What is due diligence?

Types of due diligence

How to conduct due diligence

 

What is due diligence? 

Also termed reasonable diligence and common diligence, Black’s Law Dictionary defines due diligence as “the diligence reasonably expected from, and ordinarily exercised by, a person who seeks to satisfy a legal requirement or to discharge an obligation.  

Due diligence in terms of corporations and securities is “a prospective buyer’s or broker’s investigation and analysis of a target company, a piece of property, or a newly issued security. 

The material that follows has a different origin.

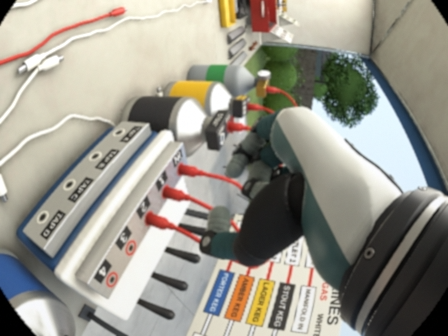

Due diligence is one of the most crucial tasks that a lawyer can perform for a client planning a purchase or merger. Diligence teams ensure that undertaking a deal won’t backfire and damage their client’s operations. To do so, the diligence team must establish a seller’s risk profile by examining its past actions, its present situation, and its future ambitions. 

Types of due diligence  

There are various types of due diligence which fall into two general categories, “hard” due diligence and “soft” due diligence, though there are plenty of overlaps between the two.

Hard due diligence

Hard due diligence is a study of the facts about a potential purchase: analyzing numbers and data. It means delving into financial documents, contracts, licensing agreements, litigation proceedings. Further, it’s about determining a seller’s tax exposures and liabilities and assessing if the target complies with various regulations and laws.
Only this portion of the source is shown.